В зал вошли рыцари. Пятеро, те, что шли немного сзади, были в ослепительных белоснежных плащах с алым крестом на плече. Возглавлял же процессию высокий широкоплечий мужчина в желтой котте и накидке малахитового цвета без рукавов. В руках он нес тяжелый ковчег, украшенный позолотой, слоновой костью и самоцветами, а инкрустированные серебром ножны, свисавшие в сложной перевязи с дорогого кожаного пояса, бились о сапог в такт его твердым размашистым шагам. Чем ближе подходили рыцари, тем яснее видела Сабина родные серые глаза, так часто снившиеся ей, упрямую линию бровей и ямочку на волевом подбородке, которую она когда-то с нежностью целовала.

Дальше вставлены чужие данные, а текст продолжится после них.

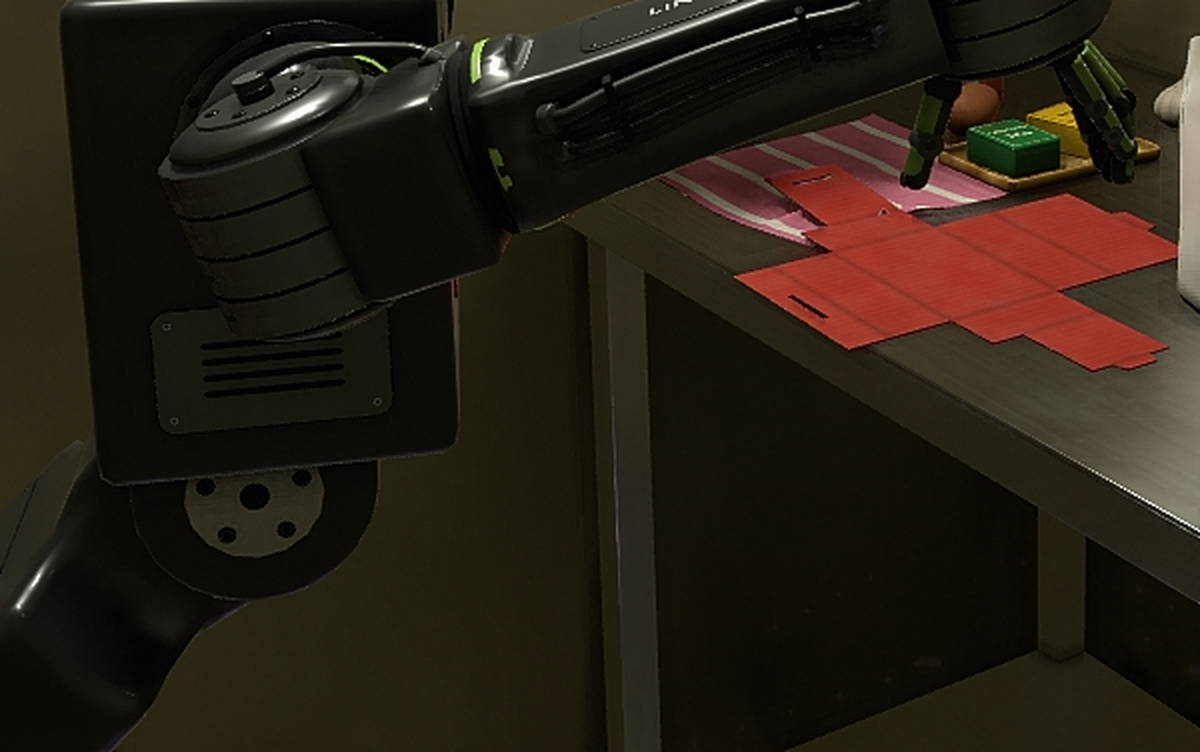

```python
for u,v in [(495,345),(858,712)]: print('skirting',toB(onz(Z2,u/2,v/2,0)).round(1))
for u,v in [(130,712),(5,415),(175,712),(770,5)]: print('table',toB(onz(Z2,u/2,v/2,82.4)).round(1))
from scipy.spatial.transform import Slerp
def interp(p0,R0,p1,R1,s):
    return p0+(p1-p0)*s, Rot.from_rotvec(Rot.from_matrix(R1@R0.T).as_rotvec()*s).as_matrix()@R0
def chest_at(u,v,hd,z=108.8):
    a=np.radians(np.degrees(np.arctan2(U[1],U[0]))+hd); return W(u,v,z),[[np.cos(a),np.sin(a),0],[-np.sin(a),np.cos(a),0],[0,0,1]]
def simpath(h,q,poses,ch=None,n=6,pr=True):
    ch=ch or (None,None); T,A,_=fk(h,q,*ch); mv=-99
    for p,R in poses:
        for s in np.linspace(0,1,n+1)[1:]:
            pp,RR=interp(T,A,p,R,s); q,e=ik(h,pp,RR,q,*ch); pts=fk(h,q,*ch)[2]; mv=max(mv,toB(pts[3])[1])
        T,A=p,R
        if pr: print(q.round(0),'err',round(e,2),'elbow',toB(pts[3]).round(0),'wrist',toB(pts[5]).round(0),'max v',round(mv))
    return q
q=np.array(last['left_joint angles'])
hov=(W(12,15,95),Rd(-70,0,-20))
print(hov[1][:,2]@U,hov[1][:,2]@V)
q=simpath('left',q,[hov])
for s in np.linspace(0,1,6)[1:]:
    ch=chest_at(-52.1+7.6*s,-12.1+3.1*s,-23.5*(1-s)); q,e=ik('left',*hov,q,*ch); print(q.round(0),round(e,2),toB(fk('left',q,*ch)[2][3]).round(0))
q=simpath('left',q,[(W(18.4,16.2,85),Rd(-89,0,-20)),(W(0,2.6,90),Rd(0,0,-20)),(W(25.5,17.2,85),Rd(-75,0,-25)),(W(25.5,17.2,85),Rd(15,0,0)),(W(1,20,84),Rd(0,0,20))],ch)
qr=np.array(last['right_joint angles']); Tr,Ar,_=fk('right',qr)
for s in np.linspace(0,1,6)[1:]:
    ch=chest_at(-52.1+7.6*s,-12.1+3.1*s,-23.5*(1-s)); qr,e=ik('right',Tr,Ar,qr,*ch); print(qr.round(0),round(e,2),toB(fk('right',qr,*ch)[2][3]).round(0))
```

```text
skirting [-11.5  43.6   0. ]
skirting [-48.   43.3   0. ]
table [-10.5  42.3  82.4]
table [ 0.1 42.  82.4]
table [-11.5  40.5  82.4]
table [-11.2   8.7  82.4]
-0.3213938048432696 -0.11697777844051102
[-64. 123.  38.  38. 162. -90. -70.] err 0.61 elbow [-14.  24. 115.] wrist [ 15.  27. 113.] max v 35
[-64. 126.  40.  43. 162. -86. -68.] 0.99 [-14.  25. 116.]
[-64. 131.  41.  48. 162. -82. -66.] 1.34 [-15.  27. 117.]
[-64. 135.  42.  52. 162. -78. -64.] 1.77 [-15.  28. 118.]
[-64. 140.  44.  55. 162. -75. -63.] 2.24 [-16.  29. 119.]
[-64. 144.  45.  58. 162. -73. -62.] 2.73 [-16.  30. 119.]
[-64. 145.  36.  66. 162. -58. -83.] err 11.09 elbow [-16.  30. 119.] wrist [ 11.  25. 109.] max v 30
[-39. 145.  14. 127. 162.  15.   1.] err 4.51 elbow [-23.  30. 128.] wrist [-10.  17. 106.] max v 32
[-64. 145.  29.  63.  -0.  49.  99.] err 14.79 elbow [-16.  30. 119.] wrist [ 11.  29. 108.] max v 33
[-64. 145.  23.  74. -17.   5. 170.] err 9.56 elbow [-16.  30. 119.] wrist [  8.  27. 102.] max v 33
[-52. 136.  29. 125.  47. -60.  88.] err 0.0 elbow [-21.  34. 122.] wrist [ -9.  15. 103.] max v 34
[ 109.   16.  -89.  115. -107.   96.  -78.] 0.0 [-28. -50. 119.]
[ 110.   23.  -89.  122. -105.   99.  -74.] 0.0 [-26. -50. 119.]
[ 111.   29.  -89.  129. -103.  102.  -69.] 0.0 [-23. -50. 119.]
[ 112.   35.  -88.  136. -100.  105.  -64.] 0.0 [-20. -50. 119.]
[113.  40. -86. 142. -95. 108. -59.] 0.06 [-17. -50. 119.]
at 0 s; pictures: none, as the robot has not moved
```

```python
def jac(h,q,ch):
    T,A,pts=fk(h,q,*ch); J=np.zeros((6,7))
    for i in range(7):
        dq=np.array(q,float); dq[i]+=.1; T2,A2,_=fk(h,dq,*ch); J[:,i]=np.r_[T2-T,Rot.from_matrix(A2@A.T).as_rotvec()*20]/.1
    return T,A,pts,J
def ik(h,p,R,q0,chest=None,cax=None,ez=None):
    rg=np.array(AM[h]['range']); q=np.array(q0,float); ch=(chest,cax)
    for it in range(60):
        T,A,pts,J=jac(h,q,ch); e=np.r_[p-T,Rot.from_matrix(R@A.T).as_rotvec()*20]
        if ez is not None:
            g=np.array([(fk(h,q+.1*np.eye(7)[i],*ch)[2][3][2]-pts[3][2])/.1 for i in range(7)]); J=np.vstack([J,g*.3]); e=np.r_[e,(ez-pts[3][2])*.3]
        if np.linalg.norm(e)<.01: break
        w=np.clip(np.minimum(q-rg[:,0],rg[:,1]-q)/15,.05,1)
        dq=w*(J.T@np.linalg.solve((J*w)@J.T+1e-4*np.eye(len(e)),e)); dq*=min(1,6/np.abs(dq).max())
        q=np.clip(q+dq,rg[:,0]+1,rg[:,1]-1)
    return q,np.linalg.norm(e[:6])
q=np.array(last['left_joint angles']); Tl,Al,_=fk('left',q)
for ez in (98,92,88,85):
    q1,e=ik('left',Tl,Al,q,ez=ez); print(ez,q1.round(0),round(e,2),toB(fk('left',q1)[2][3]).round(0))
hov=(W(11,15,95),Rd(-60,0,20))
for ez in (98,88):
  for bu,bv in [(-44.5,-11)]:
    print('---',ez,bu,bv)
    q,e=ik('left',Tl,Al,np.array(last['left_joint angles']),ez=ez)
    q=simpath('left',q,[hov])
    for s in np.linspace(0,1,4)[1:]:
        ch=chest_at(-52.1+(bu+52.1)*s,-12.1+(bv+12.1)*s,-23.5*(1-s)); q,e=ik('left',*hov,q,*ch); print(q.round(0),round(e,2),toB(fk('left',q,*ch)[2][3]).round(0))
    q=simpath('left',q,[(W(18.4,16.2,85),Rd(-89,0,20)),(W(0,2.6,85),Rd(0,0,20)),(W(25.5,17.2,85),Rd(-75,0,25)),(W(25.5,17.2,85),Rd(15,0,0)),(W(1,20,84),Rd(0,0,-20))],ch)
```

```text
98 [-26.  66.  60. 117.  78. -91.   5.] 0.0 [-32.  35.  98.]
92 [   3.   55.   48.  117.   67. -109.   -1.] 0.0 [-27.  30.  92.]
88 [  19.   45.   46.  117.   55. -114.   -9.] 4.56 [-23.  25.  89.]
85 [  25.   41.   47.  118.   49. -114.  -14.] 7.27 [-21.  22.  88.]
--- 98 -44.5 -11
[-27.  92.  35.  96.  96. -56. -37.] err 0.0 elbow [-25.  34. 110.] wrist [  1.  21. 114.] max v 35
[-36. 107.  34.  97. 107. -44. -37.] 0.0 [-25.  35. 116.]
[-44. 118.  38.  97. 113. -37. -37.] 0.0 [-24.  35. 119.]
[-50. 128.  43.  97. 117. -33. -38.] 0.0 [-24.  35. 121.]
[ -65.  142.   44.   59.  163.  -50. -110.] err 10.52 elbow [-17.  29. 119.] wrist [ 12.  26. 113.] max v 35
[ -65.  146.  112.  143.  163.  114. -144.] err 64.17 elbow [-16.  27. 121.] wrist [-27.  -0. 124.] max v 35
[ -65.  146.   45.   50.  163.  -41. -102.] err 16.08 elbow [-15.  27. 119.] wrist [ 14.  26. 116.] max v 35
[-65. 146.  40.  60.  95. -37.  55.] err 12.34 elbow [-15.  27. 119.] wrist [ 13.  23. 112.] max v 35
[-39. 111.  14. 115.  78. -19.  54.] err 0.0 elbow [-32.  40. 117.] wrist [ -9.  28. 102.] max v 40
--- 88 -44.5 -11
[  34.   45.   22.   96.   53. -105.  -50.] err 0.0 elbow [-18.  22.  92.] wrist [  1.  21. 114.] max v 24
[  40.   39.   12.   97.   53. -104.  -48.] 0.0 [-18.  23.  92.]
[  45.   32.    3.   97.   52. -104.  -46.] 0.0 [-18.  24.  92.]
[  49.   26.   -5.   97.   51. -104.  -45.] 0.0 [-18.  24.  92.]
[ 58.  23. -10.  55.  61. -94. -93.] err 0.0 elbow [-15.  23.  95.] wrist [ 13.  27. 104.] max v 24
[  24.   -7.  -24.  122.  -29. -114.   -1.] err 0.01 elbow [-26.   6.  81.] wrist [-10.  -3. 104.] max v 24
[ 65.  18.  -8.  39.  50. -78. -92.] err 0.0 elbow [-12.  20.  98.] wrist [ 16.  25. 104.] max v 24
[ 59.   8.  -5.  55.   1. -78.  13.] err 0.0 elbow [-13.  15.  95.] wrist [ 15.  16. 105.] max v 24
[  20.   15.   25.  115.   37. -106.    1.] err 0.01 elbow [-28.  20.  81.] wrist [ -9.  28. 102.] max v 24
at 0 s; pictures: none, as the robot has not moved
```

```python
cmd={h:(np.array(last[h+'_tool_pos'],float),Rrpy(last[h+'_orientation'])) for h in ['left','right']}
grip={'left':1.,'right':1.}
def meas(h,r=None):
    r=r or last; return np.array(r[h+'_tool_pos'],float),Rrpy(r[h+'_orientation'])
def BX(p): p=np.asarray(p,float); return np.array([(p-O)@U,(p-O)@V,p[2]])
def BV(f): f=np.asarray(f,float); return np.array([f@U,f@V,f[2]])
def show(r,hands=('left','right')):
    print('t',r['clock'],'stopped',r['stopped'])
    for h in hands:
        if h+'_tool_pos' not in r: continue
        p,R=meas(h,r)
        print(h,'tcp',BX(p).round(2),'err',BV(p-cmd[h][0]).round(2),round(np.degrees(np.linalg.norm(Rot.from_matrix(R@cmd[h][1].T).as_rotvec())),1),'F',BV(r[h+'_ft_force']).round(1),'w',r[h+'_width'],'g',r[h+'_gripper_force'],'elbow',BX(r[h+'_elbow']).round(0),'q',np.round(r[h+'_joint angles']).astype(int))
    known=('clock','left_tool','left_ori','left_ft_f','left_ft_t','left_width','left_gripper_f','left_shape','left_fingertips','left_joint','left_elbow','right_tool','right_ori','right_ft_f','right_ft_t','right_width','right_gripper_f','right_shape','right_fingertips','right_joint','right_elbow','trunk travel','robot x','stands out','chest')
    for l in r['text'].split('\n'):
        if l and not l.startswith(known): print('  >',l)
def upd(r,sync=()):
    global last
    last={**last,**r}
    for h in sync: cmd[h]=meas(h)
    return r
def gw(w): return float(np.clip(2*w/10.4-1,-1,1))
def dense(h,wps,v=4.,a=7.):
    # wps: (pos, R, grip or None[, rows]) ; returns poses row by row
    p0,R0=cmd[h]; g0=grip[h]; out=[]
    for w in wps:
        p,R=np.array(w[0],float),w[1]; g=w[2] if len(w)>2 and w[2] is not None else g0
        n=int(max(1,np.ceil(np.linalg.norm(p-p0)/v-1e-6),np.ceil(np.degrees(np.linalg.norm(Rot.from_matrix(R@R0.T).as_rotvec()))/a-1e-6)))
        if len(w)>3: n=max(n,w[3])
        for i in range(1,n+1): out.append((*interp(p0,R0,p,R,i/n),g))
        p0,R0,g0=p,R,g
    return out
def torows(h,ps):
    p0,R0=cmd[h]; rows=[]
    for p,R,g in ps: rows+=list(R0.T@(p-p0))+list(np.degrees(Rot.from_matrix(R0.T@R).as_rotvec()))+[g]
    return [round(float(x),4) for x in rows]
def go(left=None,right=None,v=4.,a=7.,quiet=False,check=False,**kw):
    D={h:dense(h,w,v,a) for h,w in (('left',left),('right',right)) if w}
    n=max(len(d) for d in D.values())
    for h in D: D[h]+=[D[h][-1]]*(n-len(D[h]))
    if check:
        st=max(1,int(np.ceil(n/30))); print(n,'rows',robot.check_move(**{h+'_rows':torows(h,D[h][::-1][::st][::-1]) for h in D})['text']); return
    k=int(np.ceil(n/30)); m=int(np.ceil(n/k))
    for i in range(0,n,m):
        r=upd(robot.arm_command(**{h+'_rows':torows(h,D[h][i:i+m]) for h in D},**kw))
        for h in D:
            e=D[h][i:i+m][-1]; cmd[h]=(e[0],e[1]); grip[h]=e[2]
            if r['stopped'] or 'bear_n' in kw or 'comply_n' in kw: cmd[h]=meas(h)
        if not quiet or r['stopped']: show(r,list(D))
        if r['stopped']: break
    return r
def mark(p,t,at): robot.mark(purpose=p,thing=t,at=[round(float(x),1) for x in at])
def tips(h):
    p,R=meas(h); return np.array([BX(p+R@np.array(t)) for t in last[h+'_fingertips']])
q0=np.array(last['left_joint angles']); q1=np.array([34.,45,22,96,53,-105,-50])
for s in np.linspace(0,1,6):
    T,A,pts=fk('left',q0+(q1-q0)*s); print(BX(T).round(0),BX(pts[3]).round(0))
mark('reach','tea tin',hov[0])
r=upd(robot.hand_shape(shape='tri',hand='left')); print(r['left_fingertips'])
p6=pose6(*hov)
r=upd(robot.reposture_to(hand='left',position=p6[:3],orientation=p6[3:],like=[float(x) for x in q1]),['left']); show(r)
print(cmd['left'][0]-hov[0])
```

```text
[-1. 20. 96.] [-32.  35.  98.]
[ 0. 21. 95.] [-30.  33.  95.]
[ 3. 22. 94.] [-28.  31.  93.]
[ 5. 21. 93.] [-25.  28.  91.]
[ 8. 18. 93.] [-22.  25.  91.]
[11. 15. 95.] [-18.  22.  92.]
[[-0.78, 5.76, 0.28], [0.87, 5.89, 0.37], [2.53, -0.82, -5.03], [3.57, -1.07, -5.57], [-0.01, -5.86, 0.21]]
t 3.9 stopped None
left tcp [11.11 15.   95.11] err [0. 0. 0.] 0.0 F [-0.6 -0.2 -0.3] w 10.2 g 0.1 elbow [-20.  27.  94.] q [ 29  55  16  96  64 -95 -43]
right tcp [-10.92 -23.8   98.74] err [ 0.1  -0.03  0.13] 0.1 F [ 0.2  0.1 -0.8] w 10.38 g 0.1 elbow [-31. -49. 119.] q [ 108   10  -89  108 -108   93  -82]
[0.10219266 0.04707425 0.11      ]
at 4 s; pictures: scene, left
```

— Габриэль, — еле слышно выдохнула баронесса и, потеряв сознание, упала на пол.
Дамы заохали и засуетились, но граф де Дрё протиснулся к Сабине, подхватил ее на руки и торопливо вынес на свежий воздух. Королева, заметив, что ее фаворитка упала в обморок, повернулась к Луизе и приказала шепотом, чтобы баронессу отнесли в королевскую спальню. И попросила проследить за тем, чтобы граф немедленно вернулся в зал. Придворная дама понимающе улыбнулась и, спеша исполнять приказание, растворилась в толпе. А Бланка вновь сосредоточилась на гостях — нельзя было прерывать важную церемонию.

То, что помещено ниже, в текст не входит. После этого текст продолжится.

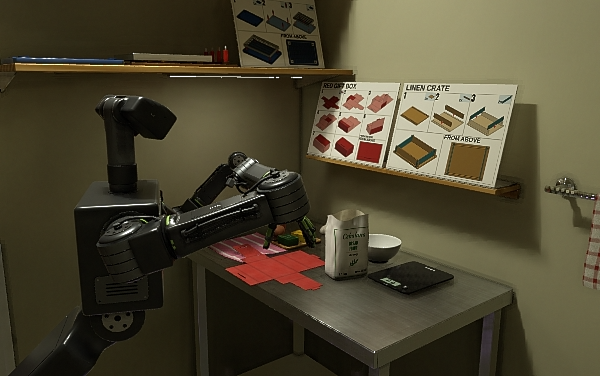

Сабина очнулась на руках у Робера, однако тот и не подумал выпускать ее, пока не донес до королевской кровати. Баронесса, сейчас менее чем когда-либо расположенная к беседе, вновь закрыла глаза и обрадовалась назойливому жужжанию Луизы, упрашивавшей графа поскорее вернуться в Большой зал. Не добившись от Сабины ответов на свои вопросы, Робер покорно вышел из спальни.
Баронесса свесила ноги с кровати и, раскачиваясь, стиснула голову руками: казалось, она вот-вот разорвется от потрясения. Вивьен справилась у госпожи о ее самочувствии, но та в ответ гневно закричала на нее, и служанка съежилась на сундуке в углу.

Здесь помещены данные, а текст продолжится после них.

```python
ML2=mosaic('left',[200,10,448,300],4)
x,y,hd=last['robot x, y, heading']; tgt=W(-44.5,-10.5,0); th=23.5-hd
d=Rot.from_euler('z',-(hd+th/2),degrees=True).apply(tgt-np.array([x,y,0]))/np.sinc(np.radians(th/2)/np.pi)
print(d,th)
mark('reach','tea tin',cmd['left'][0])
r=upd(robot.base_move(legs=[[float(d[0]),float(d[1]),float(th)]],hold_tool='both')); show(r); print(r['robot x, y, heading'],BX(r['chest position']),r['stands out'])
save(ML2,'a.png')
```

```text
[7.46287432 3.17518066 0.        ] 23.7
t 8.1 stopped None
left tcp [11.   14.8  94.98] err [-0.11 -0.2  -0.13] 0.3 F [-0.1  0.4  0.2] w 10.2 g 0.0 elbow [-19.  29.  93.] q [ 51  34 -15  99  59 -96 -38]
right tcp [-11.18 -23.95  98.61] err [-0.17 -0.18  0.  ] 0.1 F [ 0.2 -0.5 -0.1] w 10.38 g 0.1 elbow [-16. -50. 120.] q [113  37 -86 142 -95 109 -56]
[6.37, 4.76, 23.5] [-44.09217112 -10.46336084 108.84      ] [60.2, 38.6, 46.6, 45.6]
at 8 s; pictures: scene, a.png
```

«Габриэль жив!» — осознала наконец Сабина и вскочила с места. Ей не хватало воздуха; слезы высохли, удручающие мысли бесследно исчезли. Она не могла ни думать, ни говорить, ни плакать. Ей не сиделось на месте, и Сабина забегала по комнате, словно пытаясь догнать кого-то, пока не наткнулась на вошедшую королеву.
— Что случилось, вы можете объяснить? — Не на шутку испугавшись, Бланка схватила баронессу за руку.
— Он жив, жив! Тот рыцарь, которого я любила в юности, помните, я вам рассказывала? Почти десять лет я его оплакивала, а он и не думал умирать, разъезжает с послами! — Потрясение Сабины наконец облеклось в слова.
— Да кто жив? Расскажите толком!
— Шевалье д’Эспри! — Баронесса смогла-таки выговорить дорогое ей имя. Произнесенное вслух, оно тут же стало осязаемой явью, и женщина почувствовала боль. За ней последовали слезы.
Бланка едва успела подхватить конфидентку и усадить ее на кровать. Беззвучные слезы перешли в судорожные всхлипывания, а затем в душераздирающую истерику. Ее причитания: как так вышло, где он был, почему не объявлялся раньше, — были слышны далеко за пределами комнаты. Вскоре, испуганные громким плачем, в комнату вбежали служанки.